Wiki Education Foundation-supported course assignment[edit]
This article is or was the subject of a Wiki Education Foundation-supported course assignment. Further details are available on the course page. Student editor(s): Parker.hopkins, Sonal Marfatia.
The following discussion is closed. Please do not modify it. Subsequent comments should be made in a new section.A summary of the conclusions reached follows.
Per longstanding spaceflight tradition, I suggest to merge the page about the launch with the page about the payload. This launch was particularly notable because of the rocket's successful first-stage landing, however there is not much material to justify a separate page. Moreover, there is already a lot of redundancy between the payload page talking about the launch and vice versa. See also discussion on a similar case at Talk:SpaceX CRS-8#Rfc: Should we have a separate page for the launch or keep it with the payload? including additional arguments about the general case. — JFGtalk05:51, 13 April 2016 (UTC)[reply]
Support as nom. The flight 21 page looks interesting but has no potential to grow. Substantive text about the flight itself consists of a paragraph on RTF considerations and a section on the landing attempt. This is in turn a mix of information readily available at the SpaceX R&D page and recentist coverage which could very well be summed up and merged here. As the Jason-3 observatory returns science data over a decade, there will certainly be material to expand coverage, whereas once the rocket has been launched and the booster has broken its leg upon landing, there will hardly ever be anything more to say. (Coverage of the landing is admittedly quite funny as the article text sources a statement copied verbatim from an Elon tweet by quoting the Washington Post which quotes the same tweet, adding instagram and SpaceX tweets as further "sources", ending up with 6 references to describe the broken leg incident — amusing yes, encyclopedic no.) — JFGtalk06:06, 13 April 2016 (UTC)[reply]
Disagree, While the flight article does not have room to grow, I think the payload and the flight are different topics so should keep their separate articles.

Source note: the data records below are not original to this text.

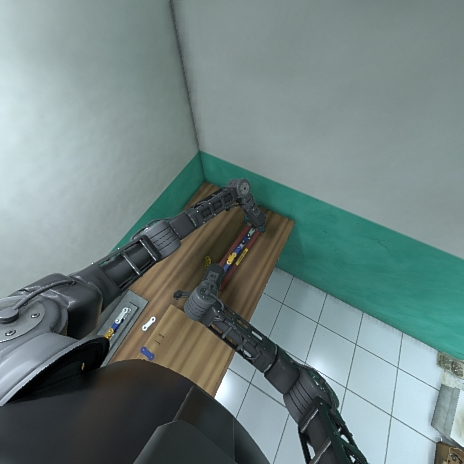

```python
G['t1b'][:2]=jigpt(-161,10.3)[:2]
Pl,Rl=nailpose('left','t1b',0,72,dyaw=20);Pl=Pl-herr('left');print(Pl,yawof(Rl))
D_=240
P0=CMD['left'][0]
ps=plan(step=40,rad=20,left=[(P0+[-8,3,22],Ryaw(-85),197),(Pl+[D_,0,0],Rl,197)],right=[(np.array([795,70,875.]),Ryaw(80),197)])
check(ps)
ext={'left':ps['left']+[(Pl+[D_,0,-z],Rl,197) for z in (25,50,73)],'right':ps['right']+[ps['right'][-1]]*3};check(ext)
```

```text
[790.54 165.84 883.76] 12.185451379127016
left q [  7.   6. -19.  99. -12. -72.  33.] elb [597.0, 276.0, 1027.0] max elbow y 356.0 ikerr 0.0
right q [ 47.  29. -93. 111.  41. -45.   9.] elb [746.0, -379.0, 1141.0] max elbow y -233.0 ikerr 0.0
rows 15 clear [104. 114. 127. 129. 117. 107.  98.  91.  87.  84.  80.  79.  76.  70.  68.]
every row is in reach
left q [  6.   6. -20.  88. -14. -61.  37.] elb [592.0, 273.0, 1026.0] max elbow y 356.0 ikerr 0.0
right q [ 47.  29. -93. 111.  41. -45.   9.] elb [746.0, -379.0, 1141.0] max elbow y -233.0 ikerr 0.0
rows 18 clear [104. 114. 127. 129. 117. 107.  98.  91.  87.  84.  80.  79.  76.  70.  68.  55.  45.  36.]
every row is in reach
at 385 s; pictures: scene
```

Note the discussion of Flight 21 has not resulted in a merge. --Frmorrison (talk) 13:10, 6 May 2016 (UTC)[reply]
Comment ..."successful first-stage landing"? I think you're mistaking this for the Orbcom flight. This booster smashed flat on its side into the drone ship OCISLY. — Gopher65talk04:18, 7 May 2016 (UTC)[reply]
The discussion above is closed. Please do not modify it. Subsequent comments should be made on the appropriate discussion page. No further edits should be made to this discussion.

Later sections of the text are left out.